In two recent papers, philosopher of science Jim Griesemer of U.C. Davis discusses how David Wake’s salamander-based research played a key role in the unfolding of evolutionary developmental biology and the advance of evolutionary biology.
Griesemer’s theme is that in contradiction to much of what we are taught about how science is conducted, organism-based research programs are fundamentally important by providing a means of crossing disciplinary boundaries and linking different fields. He illustrates this thesis by discussing Wake’s career-long focus on plethodontid salamanders.
One paper, published last year in Studies in History and Philosophy of Biological and Biomedical Sciences, is a general treatment of the role of organism-based research programs in evolutionary biology, whereas the other explicitly discusses the role Wake’s program played in the development of evo-devo–this paper just appeared as a chapter in a new book on the famous Dahlem conference on evo-devo in 1981 (both papers may be accessed by visiting Griesemer’s webpage, scrolling down and clicking on the appropriate paper’s link).
I think one point in particular captured the essence of the papers. Quoting Wake from a 1982 paper: “it will be increasingly important for morphologists to work as developmental biologists, biomechanical engineers, mathematical biologists, molecular biologists, and even population and community ecologists. Not for a moment do I advocate departing from morphology to these areas. Rather, I believe that instead of making morphology relevant to these areas, it is morphologists who must take the lead in making neighboring disciplines relevant to morphology.’’
The papers make fascinating reading and I highly recommend checking both out. I’ll paste the abstract and part of the conclusion of the 2013 paper below.

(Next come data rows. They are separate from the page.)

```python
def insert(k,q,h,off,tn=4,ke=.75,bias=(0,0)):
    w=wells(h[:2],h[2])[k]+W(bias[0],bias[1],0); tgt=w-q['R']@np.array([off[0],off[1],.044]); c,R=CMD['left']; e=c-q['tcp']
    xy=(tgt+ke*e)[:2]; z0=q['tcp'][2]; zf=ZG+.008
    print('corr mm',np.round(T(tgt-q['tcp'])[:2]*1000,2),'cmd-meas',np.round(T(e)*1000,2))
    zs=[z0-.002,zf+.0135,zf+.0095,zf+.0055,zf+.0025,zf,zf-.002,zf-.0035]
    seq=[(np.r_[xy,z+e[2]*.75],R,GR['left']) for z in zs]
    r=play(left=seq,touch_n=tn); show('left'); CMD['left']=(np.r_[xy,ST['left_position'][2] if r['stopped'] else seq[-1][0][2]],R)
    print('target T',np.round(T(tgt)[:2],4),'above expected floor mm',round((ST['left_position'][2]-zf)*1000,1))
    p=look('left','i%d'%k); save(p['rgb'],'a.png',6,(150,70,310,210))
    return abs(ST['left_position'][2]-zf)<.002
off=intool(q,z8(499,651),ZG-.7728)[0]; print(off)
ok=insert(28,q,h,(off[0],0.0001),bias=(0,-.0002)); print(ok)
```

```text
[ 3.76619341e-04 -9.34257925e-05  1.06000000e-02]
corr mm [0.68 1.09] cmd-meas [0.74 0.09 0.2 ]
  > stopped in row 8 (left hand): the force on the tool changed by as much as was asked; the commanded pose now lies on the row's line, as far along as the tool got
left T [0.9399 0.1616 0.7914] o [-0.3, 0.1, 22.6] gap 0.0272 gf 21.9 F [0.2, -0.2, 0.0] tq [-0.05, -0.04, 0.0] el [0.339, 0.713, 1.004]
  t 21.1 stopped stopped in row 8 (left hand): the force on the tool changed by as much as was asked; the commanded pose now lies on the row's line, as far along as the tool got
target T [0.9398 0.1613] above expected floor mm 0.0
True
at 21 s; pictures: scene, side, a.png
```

But before doing so, I need to address one point. Some Anole Annals readers may wonder why we are using our precious pages to report on papers by a salamander biologist. There are two answers. The first, of course, is that following the lead of Ernest Williams, many anole biologists take a similar, organism-based approach to studying diverse evolutionary questions. Indeed, Wake’s work has been an inspiration to many of us in the field, from anole evolutionists to anole developmental biologists to anole natural historians.

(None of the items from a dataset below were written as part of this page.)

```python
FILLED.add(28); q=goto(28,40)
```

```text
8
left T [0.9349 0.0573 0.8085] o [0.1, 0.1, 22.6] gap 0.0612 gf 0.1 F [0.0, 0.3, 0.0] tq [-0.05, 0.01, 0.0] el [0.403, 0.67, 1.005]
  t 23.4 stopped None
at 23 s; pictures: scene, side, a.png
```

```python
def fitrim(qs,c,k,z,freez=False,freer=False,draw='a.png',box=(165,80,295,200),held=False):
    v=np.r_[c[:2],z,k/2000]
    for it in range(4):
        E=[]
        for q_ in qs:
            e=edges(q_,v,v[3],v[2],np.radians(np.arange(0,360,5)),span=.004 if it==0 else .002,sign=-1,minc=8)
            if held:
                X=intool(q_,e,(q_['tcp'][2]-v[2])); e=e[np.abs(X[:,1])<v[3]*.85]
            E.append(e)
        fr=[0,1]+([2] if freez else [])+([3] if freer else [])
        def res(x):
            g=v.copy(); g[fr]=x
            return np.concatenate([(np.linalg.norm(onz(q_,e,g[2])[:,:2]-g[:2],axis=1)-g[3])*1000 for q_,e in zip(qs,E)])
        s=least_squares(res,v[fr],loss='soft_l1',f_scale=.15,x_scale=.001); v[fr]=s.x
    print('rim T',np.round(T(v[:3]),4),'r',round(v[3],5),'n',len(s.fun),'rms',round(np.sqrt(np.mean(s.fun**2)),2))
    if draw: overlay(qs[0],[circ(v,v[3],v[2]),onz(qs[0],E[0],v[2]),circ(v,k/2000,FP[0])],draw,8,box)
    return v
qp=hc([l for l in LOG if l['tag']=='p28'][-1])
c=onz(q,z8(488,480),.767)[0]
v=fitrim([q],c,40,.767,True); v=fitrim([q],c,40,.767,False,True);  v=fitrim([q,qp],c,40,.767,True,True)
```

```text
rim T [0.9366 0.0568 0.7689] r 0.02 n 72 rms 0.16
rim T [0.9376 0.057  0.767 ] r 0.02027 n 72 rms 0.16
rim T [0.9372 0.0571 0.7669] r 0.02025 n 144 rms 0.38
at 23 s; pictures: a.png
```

But if that’s not enough, consider that Wake was co-author on the description of a remarkable new genus of Central American salamander named Nyctanolis and pictured below. The biology of this endangered species (N. pernix, the only species in the genus) is little known and we can only speculate to which ecomorph it belongs. Moreover, the species description was published in the festschrift honoring Ernest Williams. Clearly, David Wake is an honorary anolologist and we suggest that there is nothing left to know about salamanders and thus he should start working on anoles.

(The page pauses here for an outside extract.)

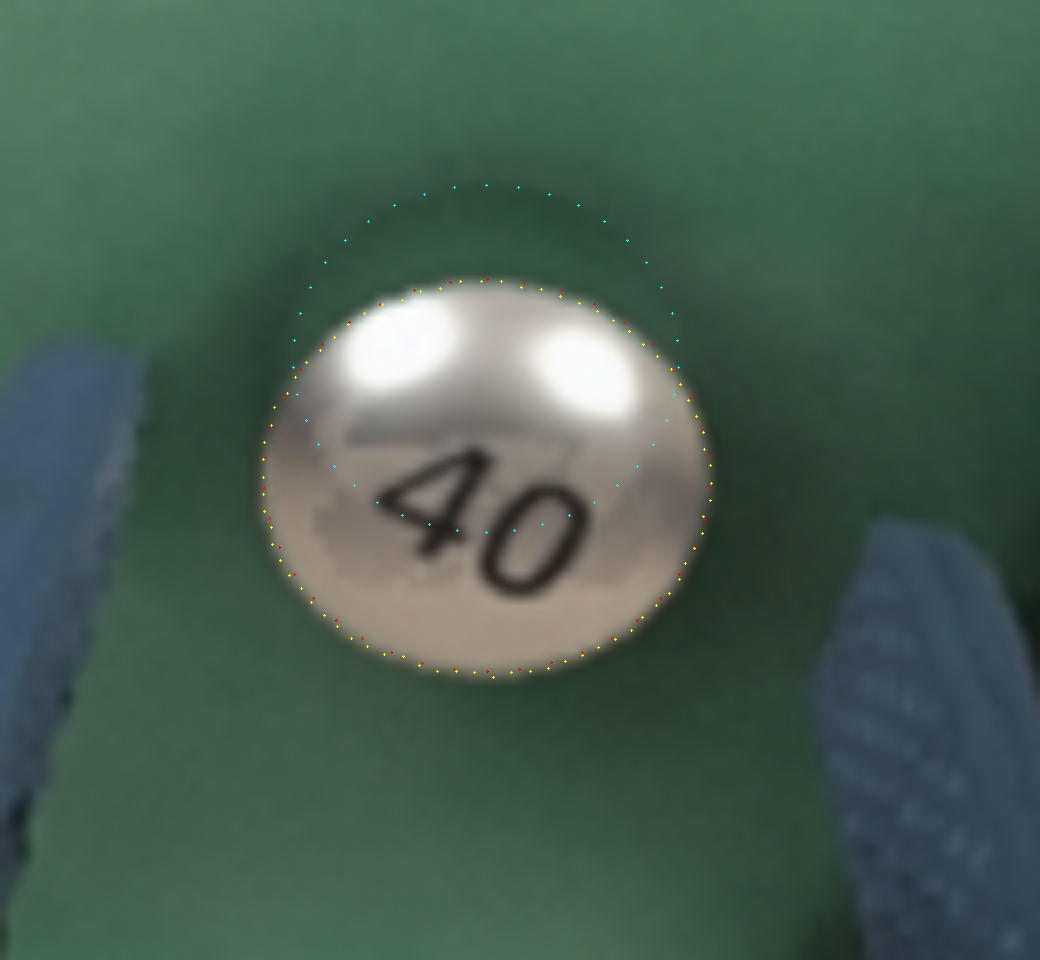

Abstract of Griesemer. 2013. Integration of approaches in David Wake’s model-taxon research platform for evolutionary morphology
What gets integrated in integrative scientific practices has been a topic of much discussion. Traditional views focus on theories and explanations, with ideas of reduction and unification dominating the conversation. More recent ideas focus on disciplines, fields, or specialties; models, mechanisms, or methods; phenomena, problems. How integration works looks different on each of these views since the objects of integration are ontologically and epistemically various: statements, boundary conditions, practices, protocols, methods, variables, parameters, domains, laboratories, and questions all have their own structures, functions and logics. I focus on one particular kind of scientific practice, integration of ‘‘approaches’’ in the context of a research system operating on a special kind of ‘‘platform.’’ Rather than trace a network of interactions among people, practices, and theoretical entities to be integrated, in this essay I focus on the work of a single investigator, David Wake. I describe Wake’s practice of integrative evolutionary biology and how his integration of approaches among biological specialties worked in tandem with his development of the salamanders as a model taxon, which he used as a platform to solve, re-work and update problems that would not have been solved so well by non-integrative approaches. The larger goal of the project to which this paper contributes is a counter-narrative to the story of 20th century life sciences as the rise and march of the model organisms and decline of natural history.